Taxonomie und der Archaeoraptor-Skandal
Die Geschichte von Microraptor ist untrennbar mit einem der größten Fossilienskandale der Paläontologie verbunden. 1997 entdeckten Bauern in Xiasanjiazi (Chaoyang, Liaoning) ein Fossil, das illegal ausgegraben und an Händler verkauft wurde. Diese setzten Teile verschiedener Tiere zu einem chimärischen Stück zusammen — den Oberkörper eines Vogels (Yanornis), den Schwanz eines kleinen Dromaeosauriden (Microraptor) und Beine eines dritten Taxons. Das Fossil wurde in die USA geschmuggelt und im November 1999 von National Geographic als sensationelles 'Missing Link' zwischen Dinosauriern und Vögeln präsentiert. Xu Xing erkannte den Betrug, als er feststellte, dass der Schwanzteil zu einem von ihm untersuchten Dromaeosauriden gehörte. Der Skandal war ein Weckruf für die gesamte Disziplin.

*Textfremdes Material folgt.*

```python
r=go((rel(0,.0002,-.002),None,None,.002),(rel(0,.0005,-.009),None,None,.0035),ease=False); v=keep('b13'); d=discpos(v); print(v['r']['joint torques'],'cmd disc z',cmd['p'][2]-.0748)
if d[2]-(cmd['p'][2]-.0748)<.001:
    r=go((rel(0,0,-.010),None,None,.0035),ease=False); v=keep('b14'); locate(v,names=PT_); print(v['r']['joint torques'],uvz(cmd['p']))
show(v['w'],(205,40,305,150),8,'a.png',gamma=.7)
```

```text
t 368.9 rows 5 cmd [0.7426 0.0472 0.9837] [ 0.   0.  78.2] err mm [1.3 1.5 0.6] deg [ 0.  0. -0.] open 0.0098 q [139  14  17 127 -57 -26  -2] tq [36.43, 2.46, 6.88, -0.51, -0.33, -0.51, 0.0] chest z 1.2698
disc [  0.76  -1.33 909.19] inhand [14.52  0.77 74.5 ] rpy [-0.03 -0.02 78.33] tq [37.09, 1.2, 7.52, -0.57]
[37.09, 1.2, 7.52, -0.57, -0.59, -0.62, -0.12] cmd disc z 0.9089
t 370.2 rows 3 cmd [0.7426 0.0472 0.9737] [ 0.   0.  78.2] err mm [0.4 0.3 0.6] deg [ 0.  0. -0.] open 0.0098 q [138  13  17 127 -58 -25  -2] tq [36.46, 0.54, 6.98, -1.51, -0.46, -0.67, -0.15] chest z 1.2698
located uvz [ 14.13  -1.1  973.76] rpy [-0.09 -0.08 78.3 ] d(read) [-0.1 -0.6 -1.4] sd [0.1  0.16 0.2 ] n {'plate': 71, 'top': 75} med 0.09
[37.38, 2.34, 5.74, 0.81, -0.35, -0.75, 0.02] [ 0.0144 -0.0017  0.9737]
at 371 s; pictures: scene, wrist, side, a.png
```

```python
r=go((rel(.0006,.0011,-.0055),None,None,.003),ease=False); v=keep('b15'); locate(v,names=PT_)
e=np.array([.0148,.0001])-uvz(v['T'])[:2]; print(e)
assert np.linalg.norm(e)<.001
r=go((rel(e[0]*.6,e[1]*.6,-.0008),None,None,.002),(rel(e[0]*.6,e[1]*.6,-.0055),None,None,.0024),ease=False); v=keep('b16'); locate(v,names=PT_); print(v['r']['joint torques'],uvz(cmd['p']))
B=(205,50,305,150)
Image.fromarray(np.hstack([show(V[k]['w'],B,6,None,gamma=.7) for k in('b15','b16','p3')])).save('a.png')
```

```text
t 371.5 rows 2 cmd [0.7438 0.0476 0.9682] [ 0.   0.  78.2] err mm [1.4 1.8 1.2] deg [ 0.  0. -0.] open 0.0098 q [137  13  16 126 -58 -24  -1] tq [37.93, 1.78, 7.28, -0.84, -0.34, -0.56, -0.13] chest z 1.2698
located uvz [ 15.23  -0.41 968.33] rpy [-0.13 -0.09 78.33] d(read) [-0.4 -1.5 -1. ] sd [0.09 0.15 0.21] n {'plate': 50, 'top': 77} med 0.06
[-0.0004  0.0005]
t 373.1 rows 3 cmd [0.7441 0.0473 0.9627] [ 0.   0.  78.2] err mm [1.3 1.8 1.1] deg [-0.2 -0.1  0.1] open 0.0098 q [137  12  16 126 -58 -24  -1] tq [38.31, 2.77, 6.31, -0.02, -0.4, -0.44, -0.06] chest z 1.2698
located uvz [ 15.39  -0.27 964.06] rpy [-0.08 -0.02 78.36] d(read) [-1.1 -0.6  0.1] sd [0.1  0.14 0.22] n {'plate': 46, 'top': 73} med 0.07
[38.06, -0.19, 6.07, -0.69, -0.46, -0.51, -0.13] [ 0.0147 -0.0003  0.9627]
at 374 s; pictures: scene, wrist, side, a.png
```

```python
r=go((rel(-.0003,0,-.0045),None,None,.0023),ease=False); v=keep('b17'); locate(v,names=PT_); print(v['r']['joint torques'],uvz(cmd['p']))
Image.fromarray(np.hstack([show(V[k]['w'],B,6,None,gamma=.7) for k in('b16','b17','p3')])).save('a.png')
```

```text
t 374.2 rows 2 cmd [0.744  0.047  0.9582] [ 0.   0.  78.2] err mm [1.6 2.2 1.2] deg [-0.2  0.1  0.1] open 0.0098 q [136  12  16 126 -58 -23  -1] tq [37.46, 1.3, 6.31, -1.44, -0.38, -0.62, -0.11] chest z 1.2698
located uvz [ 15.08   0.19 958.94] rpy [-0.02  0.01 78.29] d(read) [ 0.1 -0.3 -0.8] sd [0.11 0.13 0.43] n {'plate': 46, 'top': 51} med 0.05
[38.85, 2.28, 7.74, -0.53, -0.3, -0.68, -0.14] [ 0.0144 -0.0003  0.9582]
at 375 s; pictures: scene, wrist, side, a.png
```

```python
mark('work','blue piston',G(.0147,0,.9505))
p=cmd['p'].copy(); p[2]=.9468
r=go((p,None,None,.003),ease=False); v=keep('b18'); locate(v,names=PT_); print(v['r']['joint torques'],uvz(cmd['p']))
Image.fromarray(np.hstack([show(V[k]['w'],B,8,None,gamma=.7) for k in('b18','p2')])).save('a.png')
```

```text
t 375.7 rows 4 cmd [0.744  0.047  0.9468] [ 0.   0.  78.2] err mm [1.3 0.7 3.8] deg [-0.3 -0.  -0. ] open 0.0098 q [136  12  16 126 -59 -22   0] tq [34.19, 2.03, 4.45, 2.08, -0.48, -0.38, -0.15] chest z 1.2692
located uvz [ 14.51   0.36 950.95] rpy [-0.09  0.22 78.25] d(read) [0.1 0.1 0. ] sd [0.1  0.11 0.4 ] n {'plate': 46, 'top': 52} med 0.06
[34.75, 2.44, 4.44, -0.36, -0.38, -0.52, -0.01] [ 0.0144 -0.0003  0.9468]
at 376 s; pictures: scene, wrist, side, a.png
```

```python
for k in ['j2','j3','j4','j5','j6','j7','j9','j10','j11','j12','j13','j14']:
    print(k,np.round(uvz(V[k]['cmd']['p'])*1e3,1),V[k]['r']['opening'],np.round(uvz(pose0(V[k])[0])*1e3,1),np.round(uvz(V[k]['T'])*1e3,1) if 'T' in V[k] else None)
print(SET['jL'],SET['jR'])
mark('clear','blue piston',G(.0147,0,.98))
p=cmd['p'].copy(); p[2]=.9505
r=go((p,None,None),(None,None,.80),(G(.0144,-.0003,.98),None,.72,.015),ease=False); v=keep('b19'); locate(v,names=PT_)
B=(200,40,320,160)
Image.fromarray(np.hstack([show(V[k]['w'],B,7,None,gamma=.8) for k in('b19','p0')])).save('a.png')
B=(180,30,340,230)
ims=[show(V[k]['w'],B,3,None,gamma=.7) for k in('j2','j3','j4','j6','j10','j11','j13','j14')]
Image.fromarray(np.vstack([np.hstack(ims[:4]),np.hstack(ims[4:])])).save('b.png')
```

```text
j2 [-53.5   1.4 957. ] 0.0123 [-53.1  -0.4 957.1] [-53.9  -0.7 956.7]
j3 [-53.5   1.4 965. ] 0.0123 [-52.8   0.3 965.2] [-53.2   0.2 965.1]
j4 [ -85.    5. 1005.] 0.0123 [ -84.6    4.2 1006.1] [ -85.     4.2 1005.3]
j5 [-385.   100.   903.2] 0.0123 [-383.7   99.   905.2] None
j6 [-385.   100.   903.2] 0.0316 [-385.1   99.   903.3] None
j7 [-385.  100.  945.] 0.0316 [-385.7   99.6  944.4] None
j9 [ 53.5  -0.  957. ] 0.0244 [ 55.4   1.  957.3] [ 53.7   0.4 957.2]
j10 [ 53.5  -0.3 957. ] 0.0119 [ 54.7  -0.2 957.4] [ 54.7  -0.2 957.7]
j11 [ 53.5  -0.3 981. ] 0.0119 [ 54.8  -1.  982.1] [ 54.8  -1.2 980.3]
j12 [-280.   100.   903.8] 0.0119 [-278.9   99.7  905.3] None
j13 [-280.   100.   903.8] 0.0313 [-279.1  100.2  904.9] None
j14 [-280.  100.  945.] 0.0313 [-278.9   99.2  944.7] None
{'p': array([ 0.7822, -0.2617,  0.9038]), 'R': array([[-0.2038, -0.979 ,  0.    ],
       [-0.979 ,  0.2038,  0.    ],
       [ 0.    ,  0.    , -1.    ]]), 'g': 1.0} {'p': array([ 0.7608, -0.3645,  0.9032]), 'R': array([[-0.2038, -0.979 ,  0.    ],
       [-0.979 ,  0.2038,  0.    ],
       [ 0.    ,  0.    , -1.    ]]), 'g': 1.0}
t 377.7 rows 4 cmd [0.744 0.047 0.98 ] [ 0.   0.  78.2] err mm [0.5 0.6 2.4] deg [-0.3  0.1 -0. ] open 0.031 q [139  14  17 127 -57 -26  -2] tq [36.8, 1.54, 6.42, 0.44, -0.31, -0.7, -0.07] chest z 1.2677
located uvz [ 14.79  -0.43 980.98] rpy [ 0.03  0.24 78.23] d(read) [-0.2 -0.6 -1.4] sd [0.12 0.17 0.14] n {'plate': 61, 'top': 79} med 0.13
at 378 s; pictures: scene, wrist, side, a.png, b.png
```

Taxonomisch gibt es heute nur eine gültige Art: Microraptor zhaoianus (Xu, Zhou & Wang 2000, Nature 408: 705–708). Die als separate Arten beschriebenen M. gui (Xu et al. 2003) und M. hanqingi (Gong et al. 2012) gelten als Junior-Synonyme — die Unterschiede werden auf individuelles Wachstum und Erhaltungseffekte zurückgeführt (Senter et al. 2004, Turner et al. 2012). Auch Cryptovolans pauli (Czerkas et al. 2002) fällt in die Synonymie. Eine besondere Kuriosität: Der Paläontologe Storrs Olson benannte im April 2000 — nur Monate vor Xu Xings Erstbeschreibung — den Microraptor-Schwanz des chimärischen Fossils formal als 'Archaeoraptor liaoningensis'. Technisch hätte dieser Name Priorität, wird aber von der Fachwelt einhellig ignoriert.